Artificial Intelligence

Does Social Media “Misinformation” Anger You? There’s An AI For That Too – Deadline


The amped-up efforts by Facebook and Twitter to tone down blatant “misinformation” on the campaign trail merits public support. Personally, I find myself trying with limited success to tune out the political noise while sensing that the problem goes beyond that.

The rhetoric of politics overall sounds tired and anachronistic, but then, to my ear, so does much of the dialogue on the popular streamers we binge on. Further, check out the “virtual learning” classes that now pass for “education” and you run into even lazier forms of communication. We all decided the earth was flat even before the new Netflix documentary, titled Social Dilemma, pointed up the random anti-truths directed our way.

So while misinformation is being challenged by the social media monoliths, my techno-nerd friends remind me that the demise of honest communication demands a more drastic approach. Their solution? Get ready to groan — remember, they’re nerds.

Their solution is to alert us to the expanding tools of neuro-symbiotic AI — artificial intelligence. For most of us, AI conjures an old Steven Spielberg movie in which a robotic Haley Joel Osment keeps flunking the tests of his cybertronics instructors. Little wonder the poor kid kept saying “I see dead people” (oops, different movie).

But a San Francisco-based software company called Open AI last month unveiled a system that could write coherent essays, design software applications and even propose recipes for breakfast burritos – that is, if fed the appropriate maze of symbols. It’s called “deep learning” but it could even lead to “deep communicating.”

Mike Davies, director of Intel Corp’s neuromorphic computing lab, contends that neuro-symbolic AI can potentially deliver our own voice assistants adjusted to user needs, analyzing problems or even, some day, writing film scripts — or political speeches.

“These systems are still nascent but you could imagine that as the technology progresses, entirely new fields could emerge in terms of advertising or media,” Francesco Marconi, founder of Applied XI, told the Wall Street Journal. His company generates briefs on health and environmental data. “They will become effective at assisting people because they’ll be able to understand and communicate.”

The ultimate aim is to build support for a sort of Manhattan Project, akin to the body that fostered the atom bomb. Spending on this technology could grow to $3.2 billion by 2023, according to IDC, a research firm, that looks for future support coming from health care, banking and retail. Yann LeCun, chief AI scientist at Facebook, insists we are in sight of creating a machine that can “learn how the world works by watching video, listening to audio and reading text.”
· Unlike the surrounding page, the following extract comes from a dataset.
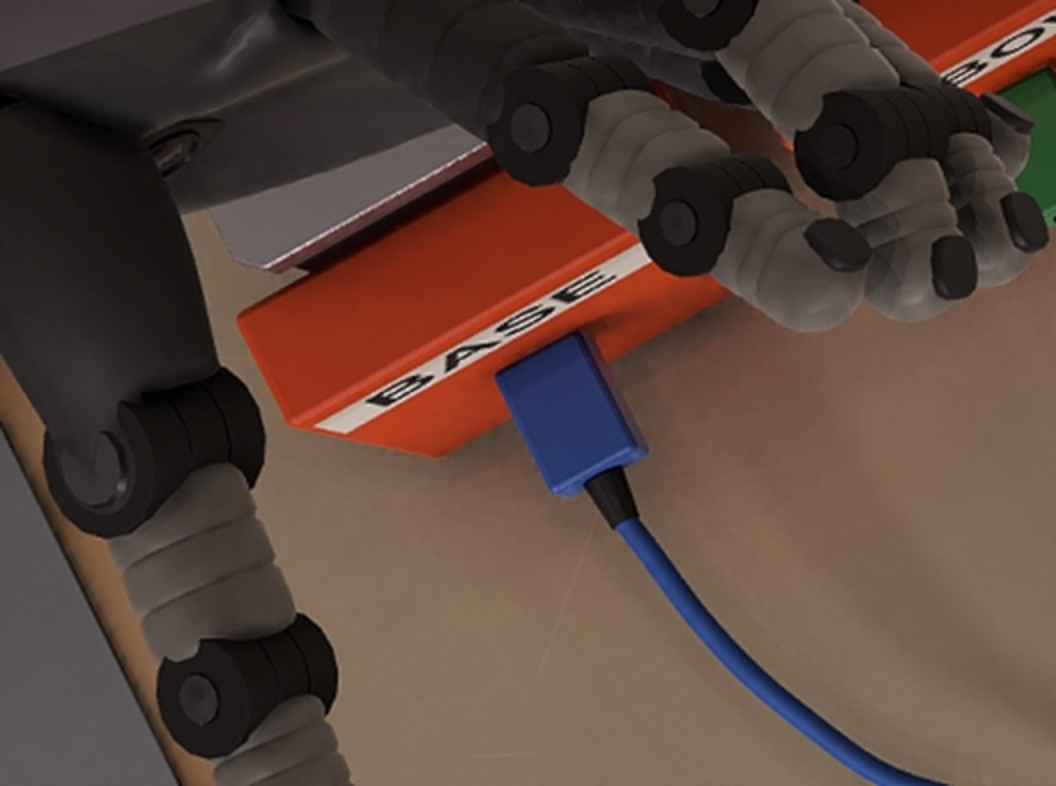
Given the critical results of its own self-audits, Facebook is under growing pressure to police hate speech, with AI-based censors potentially mobilized to crack down on targeted content. Thus extremists who argue that conservationists triggered the fires in Oregon could no longer aim their social media propaganda directly at any user who happens to check on fires or conservation.

But advances must come from sources even more esoteric then AI, some scientists insist. In a new book titled Livewired, David Eagleman, a practicing futurist, argues that the increasingly important field of brain science itself will nurture development of artificial “neural” networks.

As these networks proliferate, they will be embellished by “machines that themselves can learn, and adjust to new surroundings,” such as self-driving cars or power grids distributing electricity.

Argues Eagleman, “The capacity to grow new neural circuits isn’t just a response to trauma – it’s with all of us every day and it forms the basis of all learning.”

So here’s the epiphany: Given the heightened sophistication of our neuro circuitry, political candidates may actually have to talk honestly to us. And there is nothing more intimidating to a political candidate than an intelligent audience — even if it’s artificially intelligent.